A fountain can be synchronous or asynchronous. In a synchronous fountain, both hands throw at the same time, while in an asynchronous fountain, the hands alternate throws. "The fountain pattern...can be stably performed in two ways...one can perform the fountain with different frequencies for the two hands, but that coordination is difficult because of the tendency of the limbs to synchronize." The fountain is juggled in a circular fashion, distinguishing it from columns. The circular method means that the balls juggled travel in a circle-like motion with the jugglers hands throwing the ball from a point close to their body centre line and catching the ball further away from their body centre line.
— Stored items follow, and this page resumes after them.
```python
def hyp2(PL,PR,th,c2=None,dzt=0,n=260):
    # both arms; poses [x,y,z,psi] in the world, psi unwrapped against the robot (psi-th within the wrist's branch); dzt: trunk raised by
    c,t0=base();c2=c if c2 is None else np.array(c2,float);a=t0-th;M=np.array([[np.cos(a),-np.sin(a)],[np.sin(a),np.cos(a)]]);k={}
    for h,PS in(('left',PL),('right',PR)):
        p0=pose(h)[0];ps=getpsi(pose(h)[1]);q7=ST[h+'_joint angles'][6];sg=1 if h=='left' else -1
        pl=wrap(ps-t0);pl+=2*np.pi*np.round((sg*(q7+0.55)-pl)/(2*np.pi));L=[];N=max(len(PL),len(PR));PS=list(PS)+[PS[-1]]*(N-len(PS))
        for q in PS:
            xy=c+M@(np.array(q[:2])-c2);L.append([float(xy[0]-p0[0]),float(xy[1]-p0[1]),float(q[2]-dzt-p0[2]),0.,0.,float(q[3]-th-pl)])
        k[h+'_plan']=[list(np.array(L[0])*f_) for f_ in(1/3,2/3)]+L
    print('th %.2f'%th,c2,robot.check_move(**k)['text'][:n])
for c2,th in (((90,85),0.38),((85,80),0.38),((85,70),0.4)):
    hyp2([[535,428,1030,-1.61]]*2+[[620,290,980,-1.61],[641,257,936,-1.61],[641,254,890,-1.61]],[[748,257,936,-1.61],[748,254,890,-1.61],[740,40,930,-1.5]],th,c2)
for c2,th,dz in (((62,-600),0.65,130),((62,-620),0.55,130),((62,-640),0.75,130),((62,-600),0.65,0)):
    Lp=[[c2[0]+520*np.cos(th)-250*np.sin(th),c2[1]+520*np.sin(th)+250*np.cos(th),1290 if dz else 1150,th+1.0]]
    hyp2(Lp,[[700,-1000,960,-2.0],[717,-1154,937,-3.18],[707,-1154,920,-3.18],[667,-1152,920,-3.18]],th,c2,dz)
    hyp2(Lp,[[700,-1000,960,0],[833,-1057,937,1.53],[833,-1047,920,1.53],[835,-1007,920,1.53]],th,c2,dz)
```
This circular motion is called 'outside circles' and is the fountain pattern shown in the animation. This circle method can be reversed to create an 'inside circle' pattern whereby throws are from a position away from the body midline and catches are closer to the body midline. In the columns method the balls all travel vertically up and down in their own 'column', and are caught from where they are thrown.

==Other fountain patterns==

4 is the asynchronous asymmetrical fountain. (4,4) is the synchronous fountain. (4,4)(4,0) is a synchronous fountain with one ball missing (two in one, one in the other).

Wimpy, (4x,4x), is a crossing version of the synchronous fountain.